For most of us, the war in Afghanistan is nothing more than an abstraction. It isn't our sons and daughters who are doing the fighting and dying and we don't have to sacrifice in order to pay for this war. It's no surprise, then, that we know little, if anything, about what the war means for the men and women serving in Afghanistan, and to their readjustment at home.
I'm as haunted by this reality today as I was 40 years ago when I returned, relatively unscathed, from the war in Vietnam and began to help my fellow Vietnam veterans who weren't as fortunate. The sad truth is that we still haven't brought thousands of those Vietnam veterans home.

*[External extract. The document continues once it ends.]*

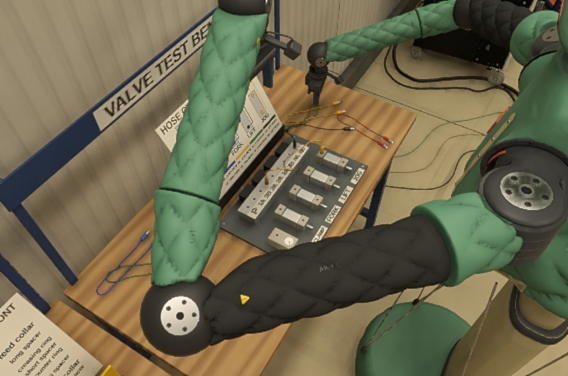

Now, 40 years later, a new generation of U. S. soldiers, some of them the sons and daughters of my fellow Vietnam vets, are struggling with their own physical and psychological scars. And how much do we know about their struggles and how much do we care? We pay lip service to their sacrifice and talk a good game, but do we open our hearts and our ears to them? Do we even know what they're going through?
Fortunately for this generation of veterans, there's a host of gifted and talented filmmakers, documentarians mainly, who have dedicated themselves to telling these important stories. And now, the work of three of them -- director/producer Danfung Dennis and producers Mike Lerner and Martin Herring -- has created an extraordinary film, Hell and Back Again, which has been nominated for the Best Feature Documentary at this Sunday's Academy Awards.
As with my own war in Vietnam, one that Hollywood and most of the film industry avoided for far too long, Hell and Back Again poses provocative questions: What does it mean to lead men in war? What does it mean to come home -- injured -- and build a life anew? The answers are painful, but they need to heard.
In Hell and Back Again two overlapping narratives are intercut -- the life of a Marine at war on the front, and the life of the same Marine in recovery at home -- creating both a dreamlike quality and a strikingly realistic depiction of how Marines experience the war in Afghanistan.
The story follows the U.S. Marines Echo Company, 2nd Battalion, 8th Marine Regiment, as they launch a major assault on a Taliban stronghold in Southern Afghanistan. Within hours of being dropped deep behind enemy lines, Sergeant Nathan Harris's unit is attacked from all sides. Cut off and surrounded, the Marines fight a ghostlike enemy and experience immense hostility from displaced villagers. Frustration grows on both sides, as any common ground, or success, seems elusive.
The parallel story begins with Sergeant Harris's return home to his wife in the U.S., after he is severely injured. He's in terrible physical pain and becomes addicted to his pain medication. But his psychological pain may be worse, as he attempts to reconcile the immense gulf between his experiences at war, and the terrifying normalcy of life at home. These two stories intertwine to communicate both the extraordinary drama of war and the no less shocking experience of returning home, as a whole generation of soldiers struggles to find an identity in a country that prefers to be indifferent.
As I know from my own Vietnam experience, and from a course I teach on the war at the University of Wisconsin-Madison, that visual imagery is a powerful medium for truth. The images of a burning Buddhist monk, of the street execution of a Vietcong prisoner, of napalmed girls screaming as they try to escape a bombing, have as much impact on my students and their understanding of the horror of the Vietnam war as anything I can tell them.
Through Hell and Back Again, Dennis, Lerner and Herring are trying to revive that tradition, believing, as many of us Vietnam veterans did, that shared experiences will ultimately help. In the process, they are hoping to shake people from their indifference to war, to this war, and to bridge the disconnect between the realities on the ground and the public consciousness at home.
I would love for Hell and Back Again to win the Oscar this Sunday. But, more importantly, I'd like it if every American would see this film, bridge the disconnect and build a common humanity. And then go out and do something to heal the wounds of veterans like Nathan Harris.